4 of 170 comments (clear)

  1. Not completely silly by joe_frisch · · Score: 3, Interesting

    If they can use higher magnetic fields, that increases the pressure and decreases required volume of the reactor to get to breakeven.

    That said, the picture the show looks really small even with high field magnets .

    We'll see. There have been a lot of claims of practical fusion in the next few years. So far non have worked, but its not fundamentally impossible.

    1. Re:Not completely silly by quanminoan · · Score: 3, Interesting

      A lot of great fusion designs rely on very high fields ~20 T or larger, this has been known for a while. The superconducting technology is now just getting there so some exciting possibilities are becoming realities. Still, not a walk in the park designing large magnets with high temperature superconductor (HTS). HTS joining of cables (splicing) is very tricky as many are powder-in-tube, so for various reasons an internal splice in a solenoid is a trick (that I have not seen demonstrated). It can be figured out though. Right now the biggest hindrance is cost, most HTS requires silver in the powder tube for chemistry reasons, making the cost very high - thousands of USD per meter.

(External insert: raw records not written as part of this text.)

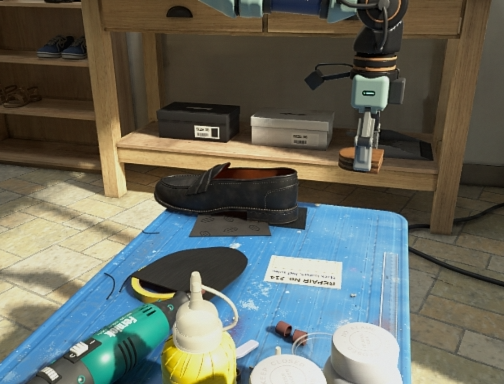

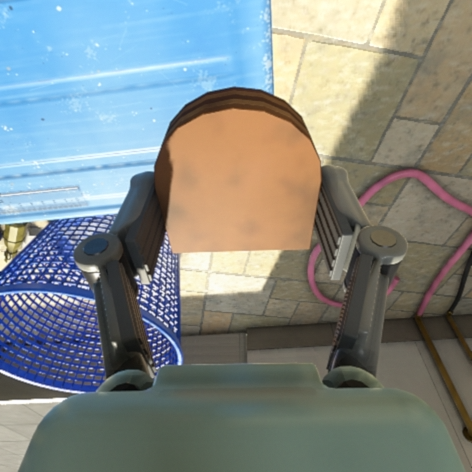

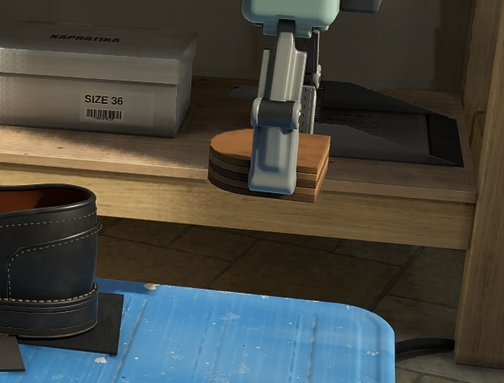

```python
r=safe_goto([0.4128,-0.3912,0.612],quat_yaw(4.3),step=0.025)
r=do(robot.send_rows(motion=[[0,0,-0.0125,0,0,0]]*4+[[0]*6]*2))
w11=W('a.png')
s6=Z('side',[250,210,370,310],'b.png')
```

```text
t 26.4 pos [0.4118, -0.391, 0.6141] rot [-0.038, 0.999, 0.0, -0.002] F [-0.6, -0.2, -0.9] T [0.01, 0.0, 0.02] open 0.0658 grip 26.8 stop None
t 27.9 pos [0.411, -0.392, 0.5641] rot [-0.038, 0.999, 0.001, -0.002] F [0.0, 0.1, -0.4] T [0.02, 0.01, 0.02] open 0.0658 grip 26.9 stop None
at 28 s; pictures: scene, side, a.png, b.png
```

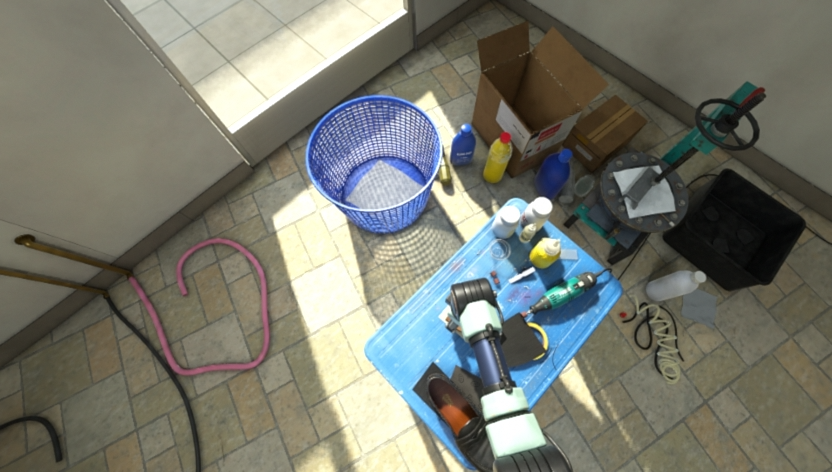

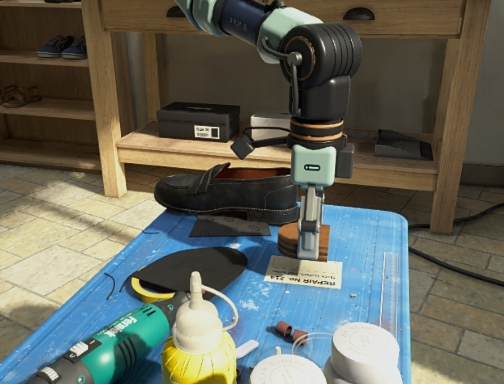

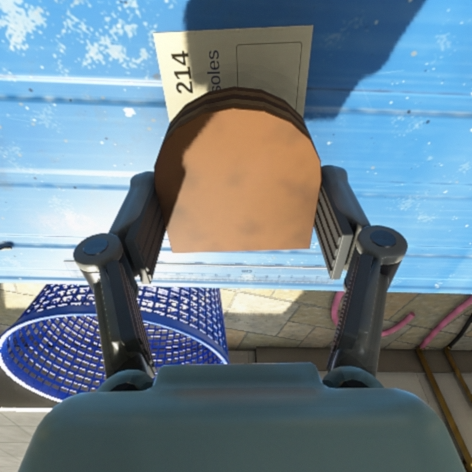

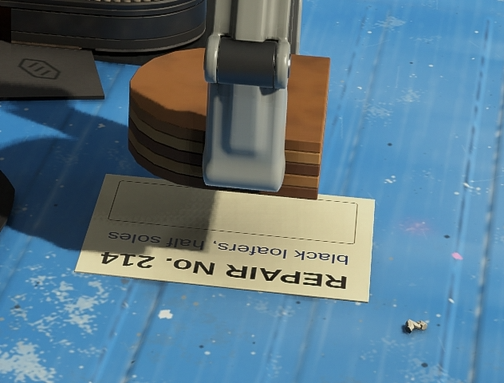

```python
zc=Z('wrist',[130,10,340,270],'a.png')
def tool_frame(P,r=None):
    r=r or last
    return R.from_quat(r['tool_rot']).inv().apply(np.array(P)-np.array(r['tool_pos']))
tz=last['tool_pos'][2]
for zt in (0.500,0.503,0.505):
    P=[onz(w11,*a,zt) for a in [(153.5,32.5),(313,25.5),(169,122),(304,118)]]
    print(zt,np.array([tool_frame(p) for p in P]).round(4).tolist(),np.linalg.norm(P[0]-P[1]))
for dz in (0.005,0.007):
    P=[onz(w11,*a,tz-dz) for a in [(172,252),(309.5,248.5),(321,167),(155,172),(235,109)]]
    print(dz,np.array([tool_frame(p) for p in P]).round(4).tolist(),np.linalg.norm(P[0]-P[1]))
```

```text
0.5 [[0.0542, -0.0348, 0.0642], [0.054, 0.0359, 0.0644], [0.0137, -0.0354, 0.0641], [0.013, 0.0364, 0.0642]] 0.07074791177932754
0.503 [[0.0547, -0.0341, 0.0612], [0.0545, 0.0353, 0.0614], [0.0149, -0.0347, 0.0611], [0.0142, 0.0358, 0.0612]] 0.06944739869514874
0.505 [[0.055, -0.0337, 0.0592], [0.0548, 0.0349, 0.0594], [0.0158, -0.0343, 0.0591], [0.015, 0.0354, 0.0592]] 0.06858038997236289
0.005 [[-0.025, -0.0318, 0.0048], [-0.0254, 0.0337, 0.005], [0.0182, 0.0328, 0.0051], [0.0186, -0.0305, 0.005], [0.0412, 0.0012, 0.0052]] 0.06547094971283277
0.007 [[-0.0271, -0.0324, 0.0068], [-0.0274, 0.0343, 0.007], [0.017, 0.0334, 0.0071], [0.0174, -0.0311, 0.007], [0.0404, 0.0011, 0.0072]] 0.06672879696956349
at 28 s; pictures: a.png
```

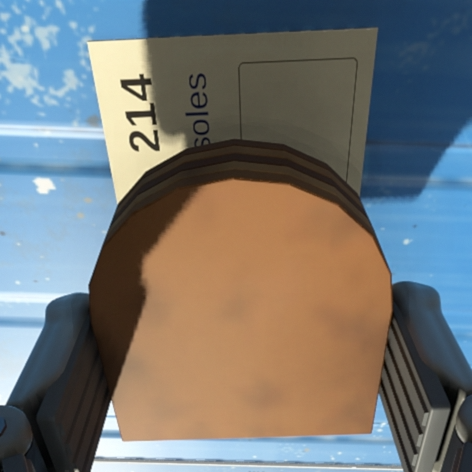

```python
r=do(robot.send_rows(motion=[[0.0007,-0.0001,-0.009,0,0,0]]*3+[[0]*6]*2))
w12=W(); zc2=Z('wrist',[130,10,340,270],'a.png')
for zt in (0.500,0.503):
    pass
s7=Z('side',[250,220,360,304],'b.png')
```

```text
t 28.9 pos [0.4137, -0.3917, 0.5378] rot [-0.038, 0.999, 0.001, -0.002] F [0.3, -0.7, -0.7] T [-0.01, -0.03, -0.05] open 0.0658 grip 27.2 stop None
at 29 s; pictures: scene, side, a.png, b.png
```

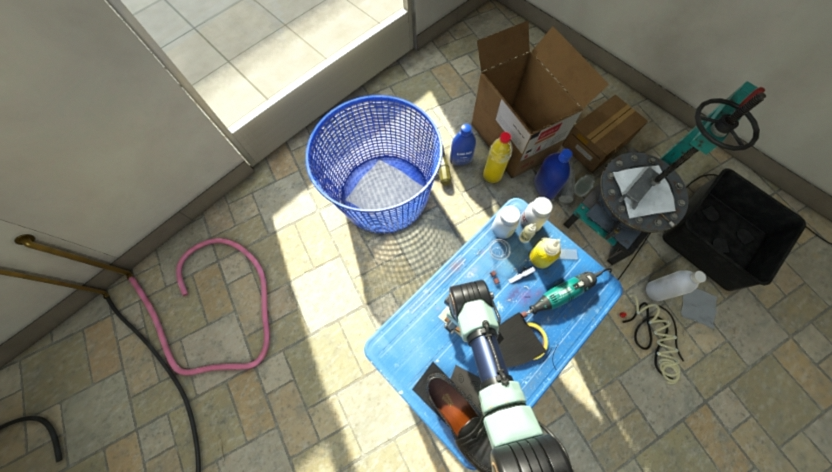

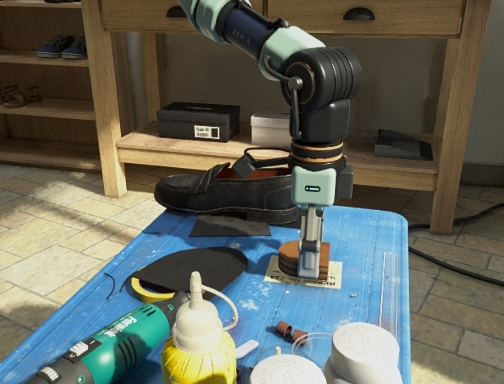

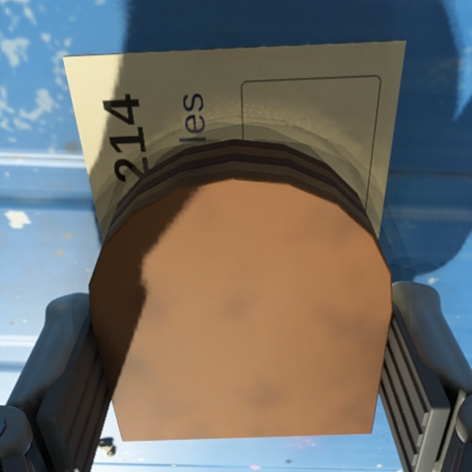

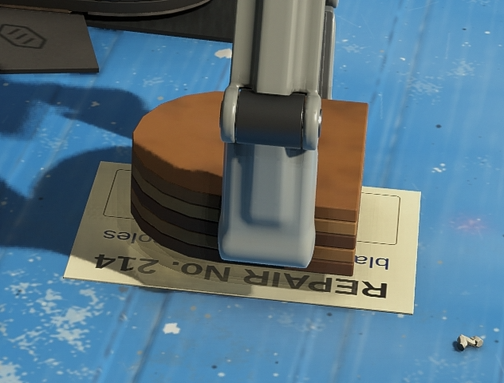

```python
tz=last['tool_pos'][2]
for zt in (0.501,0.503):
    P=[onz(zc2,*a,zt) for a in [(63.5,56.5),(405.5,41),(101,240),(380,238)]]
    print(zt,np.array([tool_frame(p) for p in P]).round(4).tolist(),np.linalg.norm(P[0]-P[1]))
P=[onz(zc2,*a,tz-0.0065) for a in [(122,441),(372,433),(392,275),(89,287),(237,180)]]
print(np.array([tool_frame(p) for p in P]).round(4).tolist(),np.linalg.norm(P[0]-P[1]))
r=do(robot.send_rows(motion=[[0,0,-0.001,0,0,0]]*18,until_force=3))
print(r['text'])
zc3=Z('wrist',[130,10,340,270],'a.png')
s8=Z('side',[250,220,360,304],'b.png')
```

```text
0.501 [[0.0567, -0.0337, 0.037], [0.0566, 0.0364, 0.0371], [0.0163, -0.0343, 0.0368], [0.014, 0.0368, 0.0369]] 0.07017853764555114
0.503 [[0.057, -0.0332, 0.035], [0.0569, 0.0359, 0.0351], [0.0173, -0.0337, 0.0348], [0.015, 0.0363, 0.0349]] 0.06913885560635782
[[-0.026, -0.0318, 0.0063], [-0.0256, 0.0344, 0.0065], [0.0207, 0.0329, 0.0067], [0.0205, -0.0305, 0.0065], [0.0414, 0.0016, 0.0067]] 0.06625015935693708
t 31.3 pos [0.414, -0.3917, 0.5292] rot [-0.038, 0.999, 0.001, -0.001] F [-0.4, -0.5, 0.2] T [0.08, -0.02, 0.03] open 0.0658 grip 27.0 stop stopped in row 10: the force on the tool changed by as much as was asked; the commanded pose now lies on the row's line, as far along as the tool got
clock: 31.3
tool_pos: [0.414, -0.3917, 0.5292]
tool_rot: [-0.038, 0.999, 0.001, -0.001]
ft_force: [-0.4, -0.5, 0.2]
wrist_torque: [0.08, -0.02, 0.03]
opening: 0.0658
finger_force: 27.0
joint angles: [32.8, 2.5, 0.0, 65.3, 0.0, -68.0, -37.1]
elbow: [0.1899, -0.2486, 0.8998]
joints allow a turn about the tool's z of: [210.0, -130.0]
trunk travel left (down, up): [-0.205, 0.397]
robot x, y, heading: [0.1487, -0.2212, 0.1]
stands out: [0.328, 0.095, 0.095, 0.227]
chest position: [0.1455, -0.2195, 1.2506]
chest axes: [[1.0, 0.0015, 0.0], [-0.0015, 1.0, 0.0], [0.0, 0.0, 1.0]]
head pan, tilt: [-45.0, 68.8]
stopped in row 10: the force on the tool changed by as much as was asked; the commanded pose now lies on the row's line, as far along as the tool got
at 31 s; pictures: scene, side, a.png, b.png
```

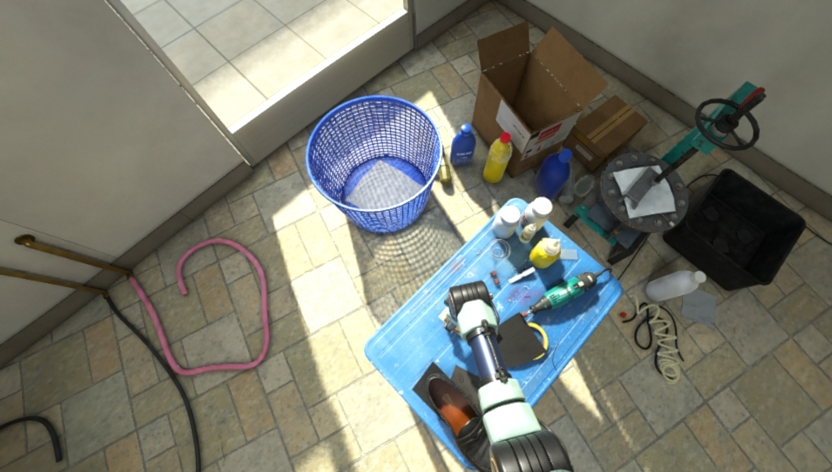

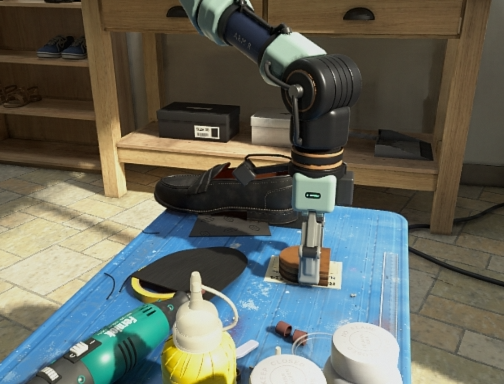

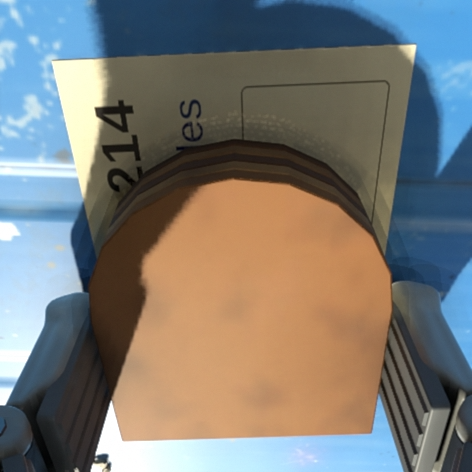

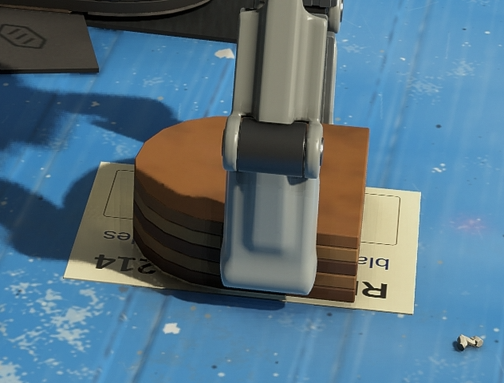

      As other posters have mentioned high magnetic field allows reducing the volume, higher densities, maybe even newer modes. As an engineer however one thing I always see in many of these new designs is a lack of respect for radiation damage on the superconductors; they can't handle high radiation so while it's tempting to put them as close to the plasma region for increased densities etc., you need a reasonable balance. The lockheed design was very guilty of this.

  2. Yet another tokamak by WaffleMonster · · Score: 5, Interesting

    They should have built a stellarator or literally anything other than a tokamak.

    How many tens of billions have been invested in Tokamaks thus far with very little to show for it? Other approaches consistently get shafted for serious funding due to dogma/politics and risk aversion.

    Comparatively peanuts have been spent on stellarators to date and they have already demonstrated far better results than any tokamak ever has.

  3. Re:Fusion likely uneconomical vs. alternatives by WaffleMonster · · Score: 3, Interesting

    Fusion has to compete against direct conversion technologies, where energy is directly converted from its original form into electricity.

    Solar voltaic converts light energy directly into electricity. Wind turbines turn energy from moving air directly into electricity. Gas turbines burn natural gas directly in turbines that generate electricity.

    Of these only natural gas is base load and cheap gas can't last forever. It would be necessary to factor in necessary investments in storage/conversion and transmission to compare the true overall cost of each option.